Garrett cut her off sharply: “No.”

She stared at him, surprised, and slightly hurt.

“It’s too complicated,” he said, his voice softening. He stared at her, his blue eyes shimmering in the darkness. “You and me. We need simple. Right now, we need to focus on the task at hand. We need to get through this.”

“Okay,” she said, nodding and staring off into the darkness. “Sure.”

“And we will get through this.”

68
QUEENS, NEW YORK, APRIL 17, 11:31 PM

M
itty Rodriguez got the phone call from Garrett at seven-thirty on Tuesday morning and immediately went to work. First, she dropped off the grid. She had an alias from her hacker days—Sarah Beaumont, which Mitty thought was a pretty hilarious white-girl name—and a bunch of fake IDs, including a driver’s license and a debit card under her Beaumont name that she could fill up with cash. She swapped out the SIM card on her cell phone, checked around her block for surveillance—she didn’t see any—then bought herself a pair of movie-star sunglasses, just for stylin’, and was ready for action.

Next she hit the regular computer stores in New York City—Best Buy, J&R, Radio Shack—then ransacked the spare-parts bins in the electronics specialty joints on Flushing Boulevard. All the while, she was on the phone with her underground suppliers—the geeks, tech heads, hackers, and miscreants who built their own machines, souped up their own hard drives, and soldered their own motherboards. It was with them that she spent the big bucks. Garrett had transferred two hundred grand into her debit account, so money was not much of an issue. She visited her underground suppliers only after the sun went down. It was safer that way.

By eleven-thirty that night she had filled up her rented half-ton van with a hacker’s vision of paradise: monitors, keyboards, internal hard drives, external hard drives, work station shells, server boxes, routers, HDMI and SATA cables, coax cables, webcams, color printers, laser printers, digital projectors, fans, heat sinks, flash memory, card readers, phone jacks, landlines, cell phones, digital
relay boxes. And then there were the chips she had bought, almost all from her black-market sources: boxes full of dual-core processors, quad-core processors, hacked military parallel processors, stolen Intel chips, experimental AMD chips, underground Chinese chips that Mitty was pretty sure were fake but that she bought anyway because, well, what the fuck, she had the money. Plus enough video cards to power every gamer’s computer from Boston to Virginia.
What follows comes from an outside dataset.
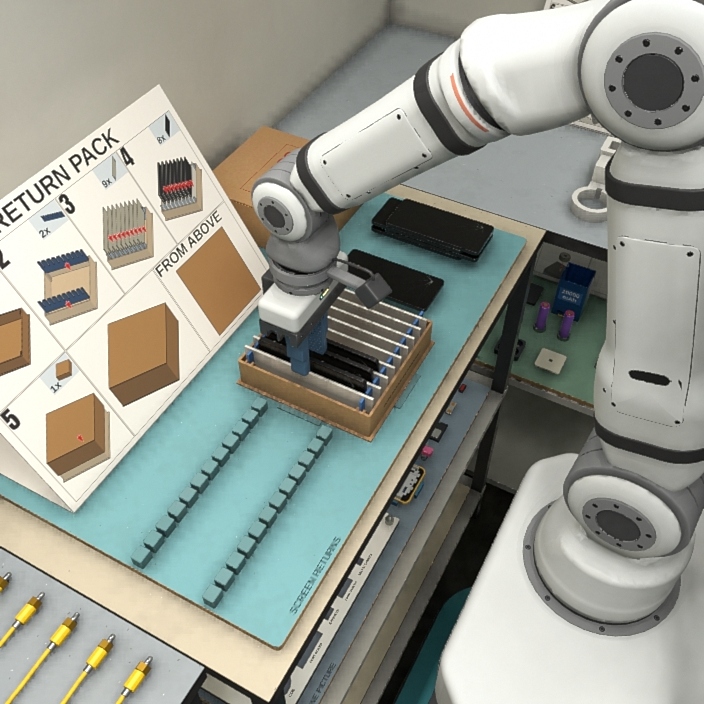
While she was running around the city, collecting hardware, she logged her personal machine onto a hijacked server in Florida. From the Florida zombie server she downloaded every possible hacking tool she could think of: Nmap network mapping software for security auditing; a turbo-charged update of John the Ripper for password hacking; TCP port scanning software for finding network entry vulnerabilities; Kismet electronic network sniffers for sussing out intrusion bugs; Wireshark for browsing network mainframes; pOf for fingerprinting the operating software on a target network; Yersinia for hunting down weaknesses in IP protocols. All part of the basic toolkit of a network hacker. Some of these programs she knew from working with them herself, others had come recommended to her, others still she had heard rumors of but had never dared put on her own machine for fear they would prove uncontrollable, turning her own hacking fortress into a corrupted machine in thrall to some other hacker, in some other godforsaken part of the world. That scenario was to be avoided at all costs—to be hacked by a hacker was a mark of deep shame.